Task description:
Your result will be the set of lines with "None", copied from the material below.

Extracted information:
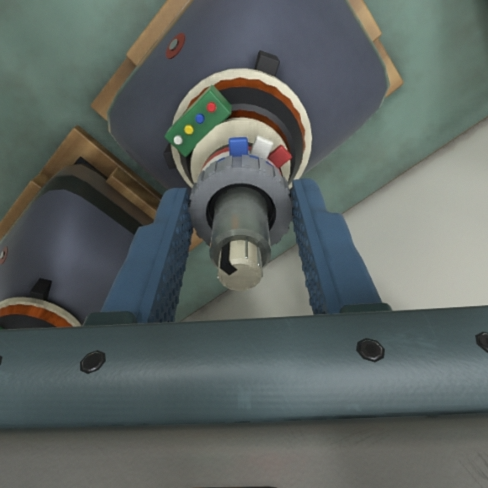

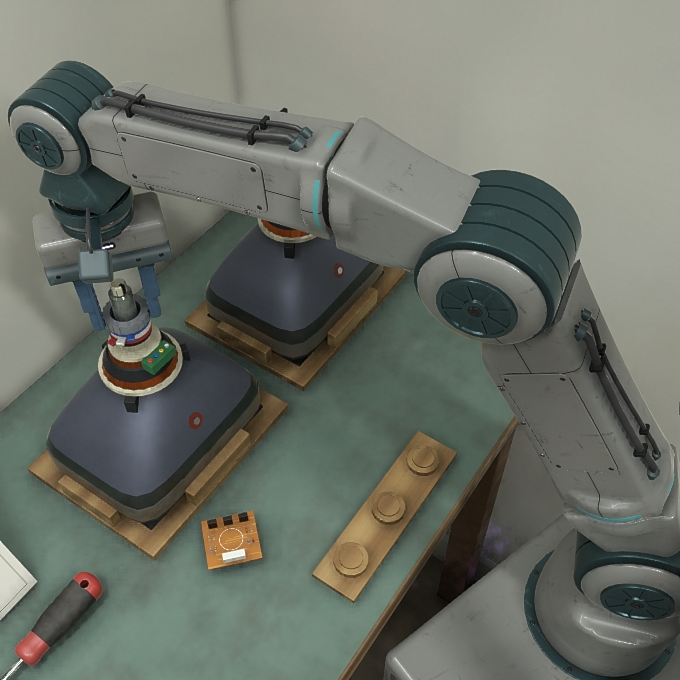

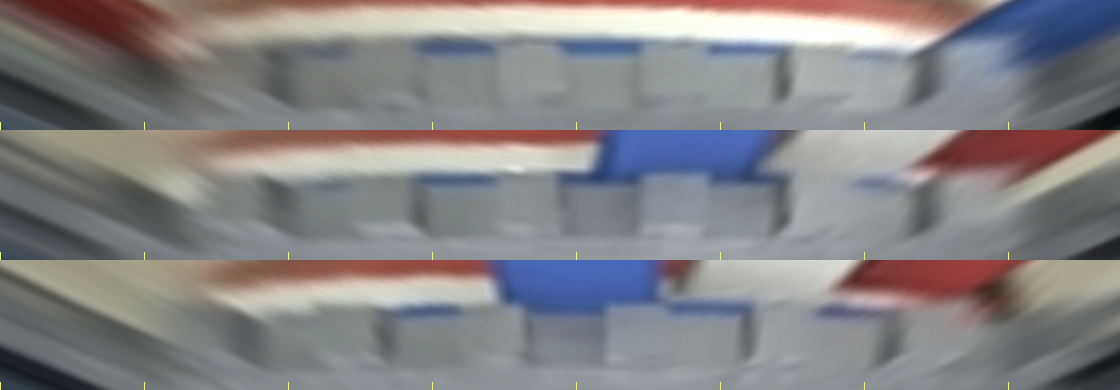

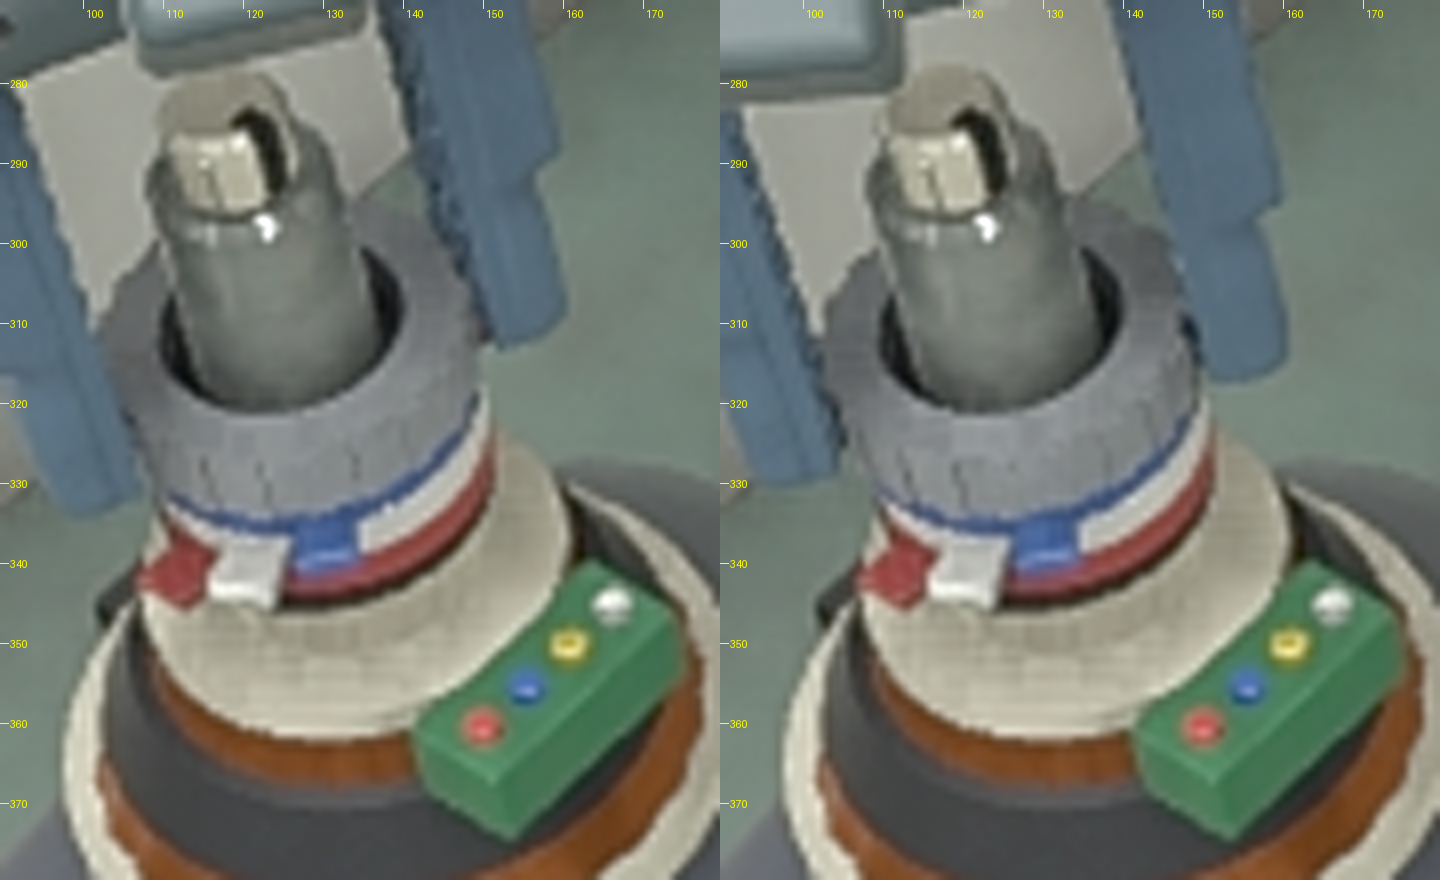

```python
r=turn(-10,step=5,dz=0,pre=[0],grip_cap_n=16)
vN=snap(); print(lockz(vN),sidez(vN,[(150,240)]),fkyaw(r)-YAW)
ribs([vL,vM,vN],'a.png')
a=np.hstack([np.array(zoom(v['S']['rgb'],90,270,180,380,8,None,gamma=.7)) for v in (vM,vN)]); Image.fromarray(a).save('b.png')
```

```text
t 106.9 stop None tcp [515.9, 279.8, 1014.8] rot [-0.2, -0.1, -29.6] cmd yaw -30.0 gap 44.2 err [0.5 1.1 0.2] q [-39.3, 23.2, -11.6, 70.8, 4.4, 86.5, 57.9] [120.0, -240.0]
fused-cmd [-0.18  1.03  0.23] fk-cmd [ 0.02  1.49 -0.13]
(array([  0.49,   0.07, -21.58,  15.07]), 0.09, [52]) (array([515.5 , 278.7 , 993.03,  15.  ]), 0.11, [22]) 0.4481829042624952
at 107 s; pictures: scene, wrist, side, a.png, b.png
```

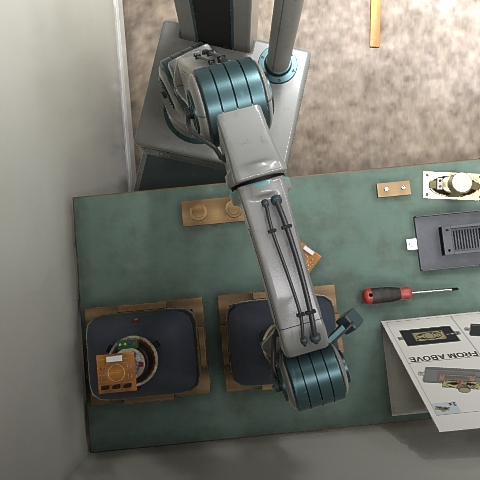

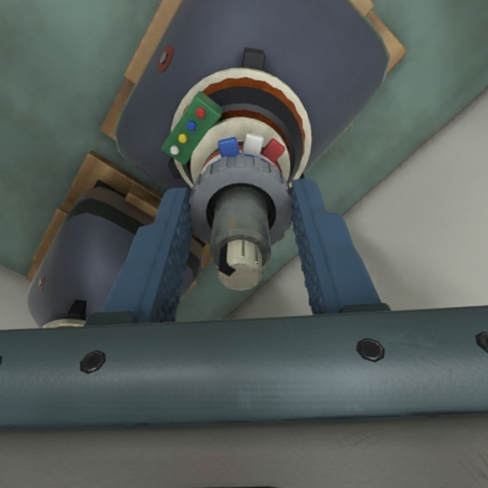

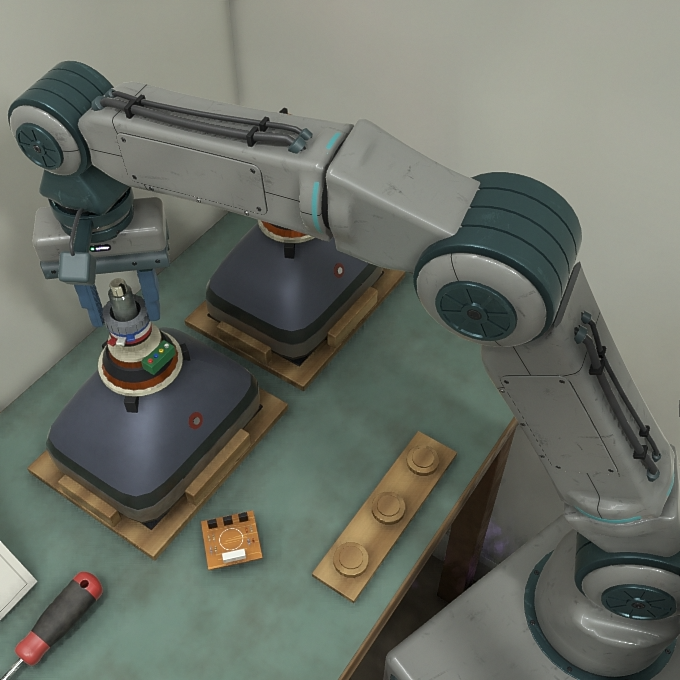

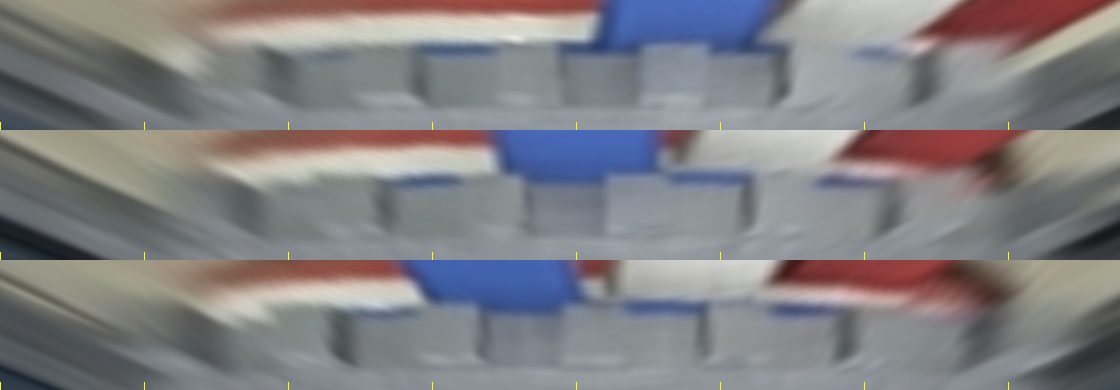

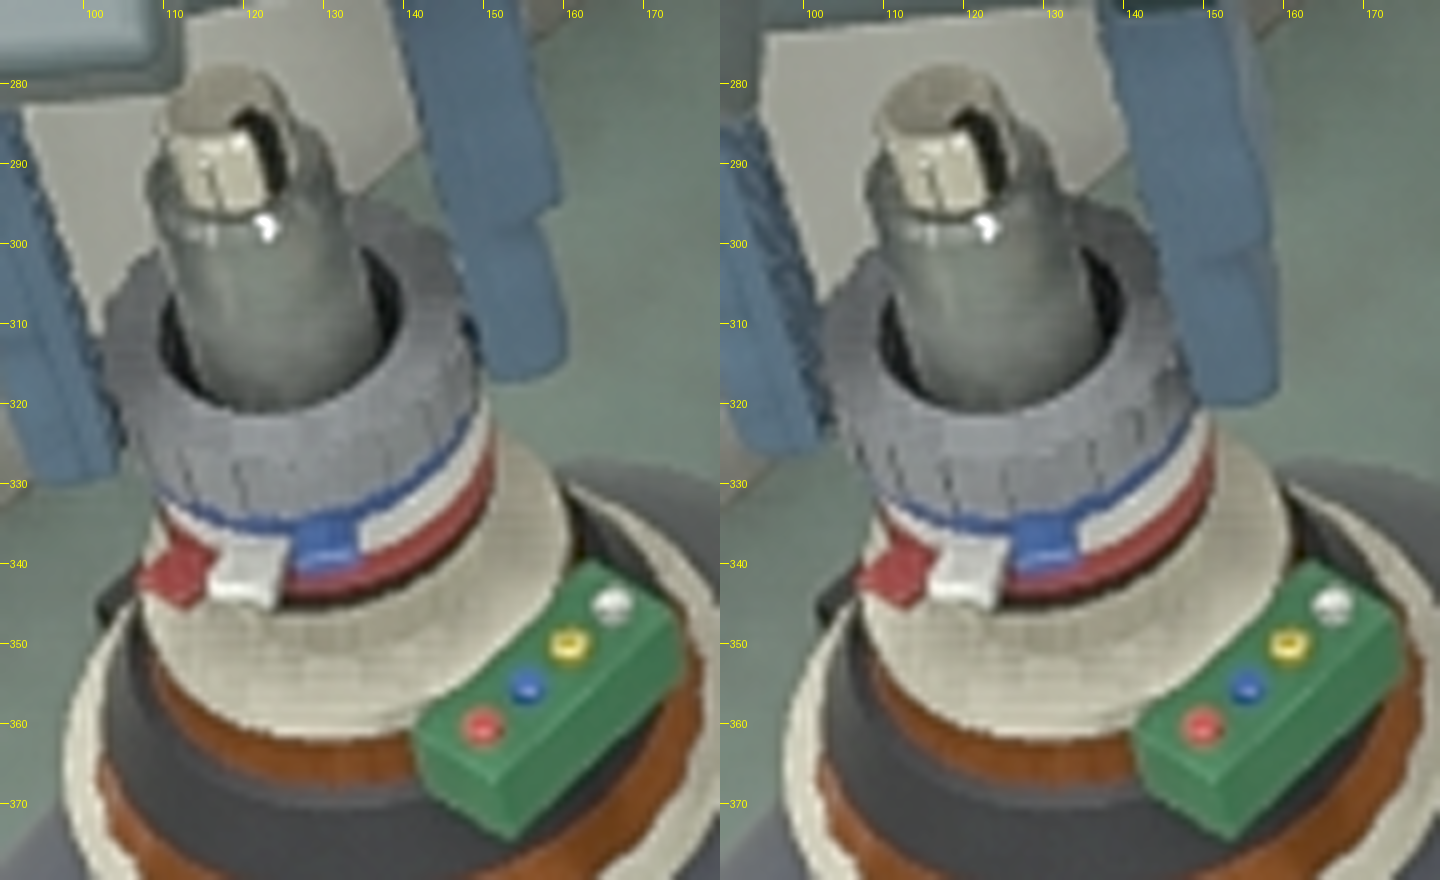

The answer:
a=np.hstack([np.array(zoom(v['S']['rgb'],90,270,180,380,8,None,gamma=.7)) for v in (vM,vN)]); Image.fromarray(a).save('b.png')
t 106.9 stop None tcp [515.9, 279.8, 1014.8] rot [-0.2, -0.1, -29.6] cmd yaw -30.0 gap 44.2 err [0.5 1.1 0.2] q [-39.3, 23.2, -11.6, 70.8, 4.4, 86.5, 57.9] [120.0, -240.0]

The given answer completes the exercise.